Sadly, the kind folks of South Carolina's low country are missing the prose and poetry of the sidekick announcers. Lucas seems to miss it, too. They were so close and so alike, a couple of Jersey guys, both 40, both married to women familiar with baseball; Lisa Lucas used to be the RiverDogs' game-program coordinator.

Oh, Veeck invited Lucas to stay as a part-time play-by-play guy, doing most of the home games, and as the assistant general manager. The detailed announcer rewards the boss by overseeing employee relations -- a pet project -- and helping to concoct such wacky promotions as Silent Night. On July 14, fans will be given duct tape for their mouths and writing materials for communication so the RiverDogs can attempt to hush up and set some sort of baseball record for keeping mum at a ballgame.

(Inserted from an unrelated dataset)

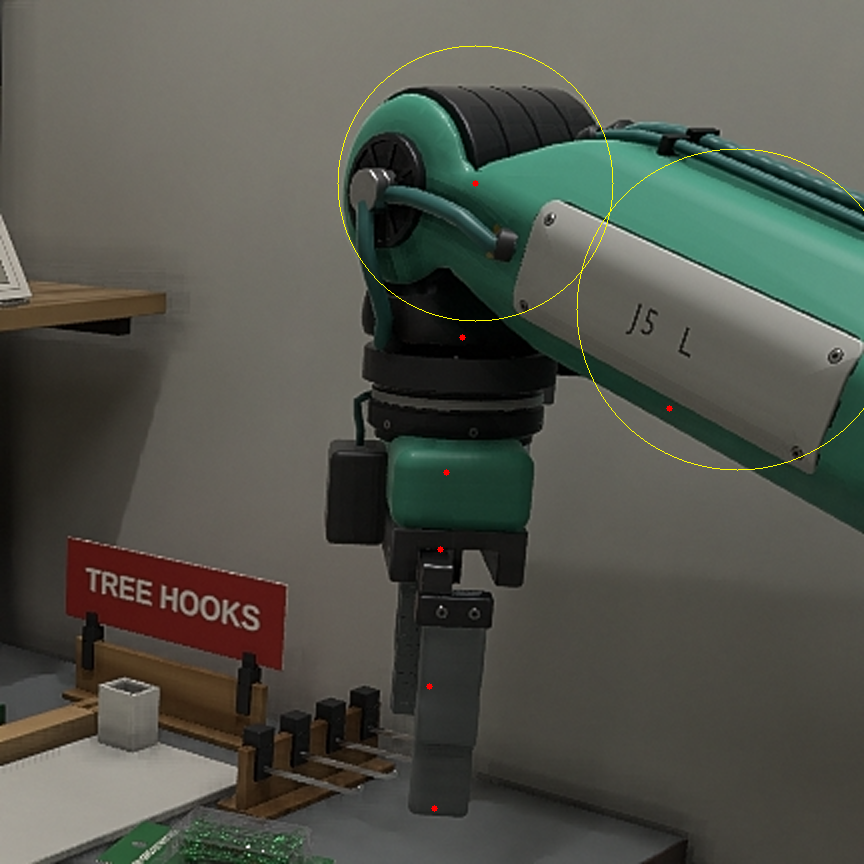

Lucas, with two children of his own, finds himself announcing a lot less often than expected -- maybe three-fourths of the home games -- and more often shaking hands in the stands or working the box-office lines that remain long into the second inning.

"In the off-season, when Don retired, I thought this was the way it would go," Lucas said. "It was just a magical combination with Don. For 12 years of my life, it was the exact thing I wanted to do with the exact person, but some of the magic drained out of our bodies."

Wardlow and Lucas remain close. Wardlow and the game he embraced for a lifetime do not; he steers clear of The Joe, although he did listen to Roger Clemens' 300th victory with those beloved Yankees.

He left behind baseball for a wife who needed him more.

In the end, even more than teaching Rebecca Veeck so well that the 11-year-old plans to become an author or illuminating so many others about overcoming challenges, it was the most eloquent commentary the blind announcer could ever proffer to athletic America: Like your game, but love your family.

Only one of them can get along without you.